Single by Nothing More

from the album The Stories We Tell Ourselves
- Released: June 23, 2017
- Genre: Hard rock;
- Length: 4:05
- Label: Eleven Seven;
- Songwriters: Will Hoffman, Nothing More, David Pramik
- Producers: Jonny Hawkins, Nothing More

Nothing More singles chronology
| "Here's to the Heartache" (2015) | "Go to War" (2017) | "Do You Really Want It?" (2017) |

Music video
- "Go to War" on YouTube

= Go to War =

"Go to War" is a song by American rock band Nothing More. It was released on June 23, 2017 as the first single off of the band's fifth album The Stories We Tell Ourselves. The song performed well commercially and critically, topping the Billboard Mainstream Rock chart and receiving two Grammy Award nominations Best Rock Song and Best Rock Performance, for the 2018 Grammys.

==Background==
Contrary to the band normal process for song writing, where song ideas are written and tweaked for months until they are finalized, "Go to War" was written in a span of around 30 minutes, with lyrics improvised on the spot. Frontman Jonny Hawkins, the band's primary writer, explained:
"I was going through the end of an eight-year relationship. I was dealing with some stuff, and I got off the phone, and I was angrier than I've ever been. I was never one to yell a lot or get into super-big, dramatic fights or anything like that; I'm pretty laid back. But I'd gotten to that point, was on the edge, and we had it out with each other over the phone, and I was just fuming. At the end of eight-years of stuff that had kind of built up – I looked at [guitarist] Mark [Vollelunga], and I was like, 'Let’s get in the studio now! Play that guitar part you were playing yesterday.' And so Mark started to play it, and I just started singing stuff, and it was about 30 minutes later that the bulk of that song was done. So, some of them came out quick like that and were unusual for us.

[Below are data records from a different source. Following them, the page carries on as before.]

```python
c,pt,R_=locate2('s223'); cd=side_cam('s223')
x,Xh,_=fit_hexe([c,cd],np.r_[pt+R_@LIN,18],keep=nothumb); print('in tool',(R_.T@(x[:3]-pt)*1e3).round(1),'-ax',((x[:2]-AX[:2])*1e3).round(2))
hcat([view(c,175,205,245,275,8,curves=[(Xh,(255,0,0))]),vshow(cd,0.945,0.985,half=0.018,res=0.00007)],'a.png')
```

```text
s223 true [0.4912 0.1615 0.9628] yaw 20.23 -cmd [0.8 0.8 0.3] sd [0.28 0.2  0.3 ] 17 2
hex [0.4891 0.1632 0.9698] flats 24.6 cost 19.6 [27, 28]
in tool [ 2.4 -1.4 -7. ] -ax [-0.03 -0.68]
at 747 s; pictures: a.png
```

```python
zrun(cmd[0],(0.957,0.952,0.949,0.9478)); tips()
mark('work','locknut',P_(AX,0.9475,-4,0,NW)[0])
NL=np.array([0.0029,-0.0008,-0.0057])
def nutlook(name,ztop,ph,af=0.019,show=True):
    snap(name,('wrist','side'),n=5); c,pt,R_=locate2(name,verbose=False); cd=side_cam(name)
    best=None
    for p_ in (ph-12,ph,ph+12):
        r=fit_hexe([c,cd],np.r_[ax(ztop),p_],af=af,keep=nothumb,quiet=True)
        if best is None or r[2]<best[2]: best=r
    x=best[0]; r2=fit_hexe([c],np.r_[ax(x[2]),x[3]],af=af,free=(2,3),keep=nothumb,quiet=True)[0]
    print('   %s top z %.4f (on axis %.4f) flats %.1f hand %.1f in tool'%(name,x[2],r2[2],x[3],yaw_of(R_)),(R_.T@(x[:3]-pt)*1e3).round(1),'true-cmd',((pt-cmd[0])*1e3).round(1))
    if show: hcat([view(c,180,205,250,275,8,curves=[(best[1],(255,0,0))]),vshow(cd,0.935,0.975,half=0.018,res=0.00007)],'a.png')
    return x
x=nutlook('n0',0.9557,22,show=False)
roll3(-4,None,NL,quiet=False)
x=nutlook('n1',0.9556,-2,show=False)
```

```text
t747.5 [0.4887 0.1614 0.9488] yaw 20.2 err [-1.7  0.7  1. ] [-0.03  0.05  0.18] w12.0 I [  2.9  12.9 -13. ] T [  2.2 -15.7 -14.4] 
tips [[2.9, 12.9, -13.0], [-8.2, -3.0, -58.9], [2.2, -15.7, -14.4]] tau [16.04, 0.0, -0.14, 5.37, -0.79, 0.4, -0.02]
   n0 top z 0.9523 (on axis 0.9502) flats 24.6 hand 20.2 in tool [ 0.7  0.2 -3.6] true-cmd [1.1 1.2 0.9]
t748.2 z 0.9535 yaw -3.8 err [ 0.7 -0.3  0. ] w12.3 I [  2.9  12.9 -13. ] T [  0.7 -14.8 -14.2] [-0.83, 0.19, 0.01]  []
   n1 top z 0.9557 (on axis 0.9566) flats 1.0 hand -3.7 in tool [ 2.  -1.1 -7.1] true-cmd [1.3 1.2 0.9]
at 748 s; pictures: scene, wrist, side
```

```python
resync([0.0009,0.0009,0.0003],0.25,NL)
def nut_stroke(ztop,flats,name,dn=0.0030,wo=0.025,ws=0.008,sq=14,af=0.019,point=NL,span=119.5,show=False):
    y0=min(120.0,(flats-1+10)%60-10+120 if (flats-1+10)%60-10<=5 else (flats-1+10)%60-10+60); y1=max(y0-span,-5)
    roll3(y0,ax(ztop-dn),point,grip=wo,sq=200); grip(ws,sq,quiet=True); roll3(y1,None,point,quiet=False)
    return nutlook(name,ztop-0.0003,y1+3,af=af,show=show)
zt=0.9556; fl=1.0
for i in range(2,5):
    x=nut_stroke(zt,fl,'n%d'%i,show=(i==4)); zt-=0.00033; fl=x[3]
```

The song was released as the first single off from The Stories We Tell Ourselves first released on June 23, 2017, alongside promotional single "Don't Stop" and lyric videos for both tracks. A full-fledged music video was recorded on June 1, at the Lacy St. Production Center in Los Angeles, and later released on June 26. The music video takes place in a bar, and consists of alternating footage of the band performing, and people in the bar verbally and physically fighting one another. In July, the song was also played for television commercials for the film War for the Planet of the Apes. The song was additionally used in a trailer for the video game Paladins. An alternate, acoustic recording song was released for streaming on the internet as well.

==Themes and composition==
Lyrically, the song's theme is related to the concept of trust. Jonny Hawkins explained, "Trust is the foundation of every relationship. As trust erodes, our need for control grows. 'Go To War' is about how we circle the problem, unknowingly spinning the web tighter. If you circle enough, it becomes a spiral. If you spiral enough, it becomes a war."
 Hawkins also stated that the song was inspired from a particularly negative conversation he had after getting a divorce. Billboard interpreted the song to be about how people "aim to score points instead of resolve conflicts".

Musically, the song has been described as "percussion-heavy" with a "Depeche Mode-esque beat" and "hammered down guitar licks. Loudwire described Hawkins' vocals as possessing a quite-loud dynamic, alternating from a "restrained vulnerable" and a "primal catharsis" sound that captured the early stages of a "relationship gone wrong".

==Reception==
The song performed well commercially and critically. It topped the Billboard US Mainstream Rock Songs chart in November 2017, the band's first song to do so. It also received multiple nominations for best rock song in 2017. It received two Grammy Award nominations Best Rock Song and Best Rock Performance, for the 2018 Grammys. It additionally received a nomination for "Best Rock Song" for the iHeartRadio Music Awards. The song was also strongly praised by rock and metal music website Loudwire, who named it one of their top songs of 2017, and nominated for top hard rock song of the year for their Loudwire Music Awards. It did not win the award, but was still named Loudwire's staff pick for best hard rock song of 2017. The song also fared well with Loudwire's readers/listener's with the website's "Cage Match" voting polls, with it being put into its "Hall of Fame" due to winning the vote five times in a row, including winning over The Foo Fighters "Run", Highly Suspect's "Little One", Greta Van Fleet's "Highway Tune", Prophets of Rage's "Living on the 110", and Skillet's "The Resistance".

==Track listing==

Digital download
| No. | Title | Length |
|---|---|---|
| 1. | "Go To War" | 4:05 |
| Total length: |  | 4:05 |

== Personnel ==
- Jonny Hawkins - lead vocals
- Daniel Oliver - bass, keyboards, backing vocals
- Mark Vollelunga - guitar, backing vocals
- Ben Anderson - drums

==Charts==

| Chart (2017) | Peak position |
|---|---|
| US Mainstream Rock (Billboard) | 1 |
| US Rock Airplay (Billboard) | 13 |
| US Hot Rock Songs (Billboard) | 23 |

== Certifications ==

| Region | Certification | Certified units/sales |
| United States (RIAA) | Gold | 500,000^{‡} |
^{‡} Sales+streaming figures based on certification alone.